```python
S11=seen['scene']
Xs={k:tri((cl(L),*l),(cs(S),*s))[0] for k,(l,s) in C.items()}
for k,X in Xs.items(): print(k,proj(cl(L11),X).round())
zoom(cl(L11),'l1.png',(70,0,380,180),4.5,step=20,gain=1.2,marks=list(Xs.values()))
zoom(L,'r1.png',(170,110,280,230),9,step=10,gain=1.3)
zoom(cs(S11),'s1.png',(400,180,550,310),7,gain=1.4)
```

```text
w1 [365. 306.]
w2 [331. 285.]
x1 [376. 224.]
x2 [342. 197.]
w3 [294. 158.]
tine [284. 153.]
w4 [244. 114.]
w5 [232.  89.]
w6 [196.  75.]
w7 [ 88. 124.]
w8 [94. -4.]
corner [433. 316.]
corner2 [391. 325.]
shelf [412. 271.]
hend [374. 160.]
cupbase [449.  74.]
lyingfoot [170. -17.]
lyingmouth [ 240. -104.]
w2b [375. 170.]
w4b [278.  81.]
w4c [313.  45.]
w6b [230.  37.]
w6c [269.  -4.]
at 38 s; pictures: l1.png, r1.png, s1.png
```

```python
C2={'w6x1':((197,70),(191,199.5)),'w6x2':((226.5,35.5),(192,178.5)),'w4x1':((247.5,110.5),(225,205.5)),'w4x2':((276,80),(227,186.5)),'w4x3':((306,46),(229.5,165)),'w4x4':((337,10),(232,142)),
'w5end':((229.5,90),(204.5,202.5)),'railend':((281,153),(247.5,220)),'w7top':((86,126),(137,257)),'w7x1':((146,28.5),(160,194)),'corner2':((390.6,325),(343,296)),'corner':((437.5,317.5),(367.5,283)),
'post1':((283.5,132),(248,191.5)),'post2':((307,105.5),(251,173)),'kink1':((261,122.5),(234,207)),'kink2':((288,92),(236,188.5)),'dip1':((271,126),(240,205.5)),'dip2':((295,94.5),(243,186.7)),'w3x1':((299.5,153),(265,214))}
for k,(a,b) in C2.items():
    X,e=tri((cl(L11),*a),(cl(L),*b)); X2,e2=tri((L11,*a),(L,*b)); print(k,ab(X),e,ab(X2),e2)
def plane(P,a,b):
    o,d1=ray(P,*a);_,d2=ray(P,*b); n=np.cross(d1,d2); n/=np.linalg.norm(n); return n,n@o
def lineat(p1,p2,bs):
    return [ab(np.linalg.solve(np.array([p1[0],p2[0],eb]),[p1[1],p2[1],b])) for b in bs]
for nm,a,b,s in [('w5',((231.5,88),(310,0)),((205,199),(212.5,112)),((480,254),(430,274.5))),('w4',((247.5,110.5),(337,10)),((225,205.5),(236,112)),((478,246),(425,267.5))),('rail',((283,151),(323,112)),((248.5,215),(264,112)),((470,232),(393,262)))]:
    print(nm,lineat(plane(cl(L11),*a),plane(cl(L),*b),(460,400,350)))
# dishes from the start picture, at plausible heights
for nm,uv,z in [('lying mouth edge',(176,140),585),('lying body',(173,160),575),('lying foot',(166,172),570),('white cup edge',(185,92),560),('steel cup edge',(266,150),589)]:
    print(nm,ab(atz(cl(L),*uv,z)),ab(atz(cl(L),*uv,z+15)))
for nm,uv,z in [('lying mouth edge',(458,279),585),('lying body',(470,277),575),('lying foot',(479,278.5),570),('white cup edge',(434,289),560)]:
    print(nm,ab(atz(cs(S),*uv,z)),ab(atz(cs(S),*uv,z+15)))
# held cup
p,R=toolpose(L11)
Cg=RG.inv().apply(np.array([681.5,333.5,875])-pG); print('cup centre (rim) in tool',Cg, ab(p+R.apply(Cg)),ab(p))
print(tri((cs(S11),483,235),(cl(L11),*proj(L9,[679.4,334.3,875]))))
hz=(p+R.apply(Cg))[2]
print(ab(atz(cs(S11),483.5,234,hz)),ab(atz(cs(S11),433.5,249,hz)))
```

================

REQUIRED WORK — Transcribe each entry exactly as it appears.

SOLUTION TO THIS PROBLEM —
```python
S11=seen['scene']
Xs={k:tri((cl(L),*l),(cs(S),*s))[0] for k,(l,s) in C.items()}
for k,X in Xs.items(): print(k,proj(cl(L11),X).round())
zoom(cl(L11),'l1.png',(70,0,380,180),4.5,step=20,gain=1.2,marks=list(Xs.values()))
zoom(L,'r1.png',(170,110,280,230),9,step=10,gain=1.3)
zoom(cs(S11),'s1.png',(400,180,550,310),7,gain=1.4)
```

```text
w1 [365. 306.]
w2 [331. 285.]
x1 [376. 224.]
x2 [342. 197.]
w3 [294. 158.]
tine [284. 153.]
w4 [244. 114.]
w5 [232.  89.]
w6 [196.  75.]
w7 [ 88. 124.]
w8 [94. -4.]
corner [433. 316.]
corner2 [391. 325.]
shelf [412. 271.]
hend [374. 160.]
cupbase [449.  74.]
lyingfoot [170. -17.]
lyingmouth [ 240. -104.]
w2b [375. 170.]
w4b [278.  81.]
w4c [313.  45.]
w6b [230.  37.]
w6c [269.  -4.]
at 38 s; pictures: l1.png, r1.png, s1.png
```

```python
C2={'w6x1':((197,70),(191,199.5)),'w6x2':((226.5,35.5),(192,178.5)),'w4x1':((247.5,110.5),(225,205.5)),'w4x2':((276,80),(227,186.5)),'w4x3':((306,46),(229.5,165)),'w4x4':((337,10),(232,142)),
'w5end':((229.5,90),(204.5,202.5)),'railend':((281,153),(247.5,220)),'w7top':((86,126),(137,257)),'w7x1':((146,28.5),(160,194)),'corner2':((390.6,325),(343,296)),'corner':((437.5,317.5),(367.5,283)),
'post1':((283.5,132),(248,191.5)),'post2':((307,105.5),(251,173)),'kink1':((261,122.5),(234,207)),'kink2':((288,92),(236,188.5)),'dip1':((271,126),(240,205.5)),'dip2':((295,94.5),(243,186.7)),'w3x1':((299.5,153),(265,214))}
for k,(a,b) in C2.items():
    X,e=tri((cl(L11),*a),(cl(L),*b)); X2,e2=tri((L11,*a),(L,*b)); print(k,ab(X),e,ab(X2),e2)
def plane(P,a,b):
    o,d1=ray(P,*a);_,d2=ray(P,*b); n=np.cross(d1,d2); n/=np.linalg.norm(n); return n,n@o
def lineat(p1,p2,bs):
    return [ab(np.linalg.solve(np.array([p1[0],p2[0],eb]),[p1[1],p2[1],b])) for b in bs]
for nm,a,b,s in [('w5',((231.5,88),(310,0)),((205,199),(212.5,112)),((480,254),(430,274.5))),('w4',((247.5,110.5),(337,10)),((225,205.5),(236,112)),((478,246),(425,267.5))),('rail',((283,151),(323,112)),((248.5,215),(264,112)),((470,232),(393,262)))]:
    print(nm,lineat(plane(cl(L11),*a),plane(cl(L),*b),(460,400,350)))
# dishes from the start picture, at plausible heights
for nm,uv,z in [('lying mouth edge',(176,140),585),('lying body',(173,160),575),('lying foot',(166,172),570),('white cup edge',(185,92),560),('steel cup edge',(266,150),589)]:
    print(nm,ab(atz(cl(L),*uv,z)),ab(atz(cl(L),*uv,z+15)))
for nm,uv,z in [('lying mouth edge',(458,279),585),('lying body',(470,277),575),('lying foot',(479,278.5),570),('white cup edge',(434,289),560)]:
    print(nm,ab(atz(cs(S),*uv,z)),ab(atz(cs(S),*uv,z+15)))
# held cup
p,R=toolpose(L11)
Cg=RG.inv().apply(np.array([681.5,333.5,875])-pG); print('cup centre (rim) in tool',Cg, ab(p+R.apply(Cg)),ab(p))
print(tri((cs(S11),483,235),(cl(L11),*proj(L9,[679.4,334.3,875]))))
hz=(p+R.apply(Cg))[2]
print(ab(atz(cs(S11),483.5,234,hz)),ab(atz(cs(S11),433.5,249,hz)))
```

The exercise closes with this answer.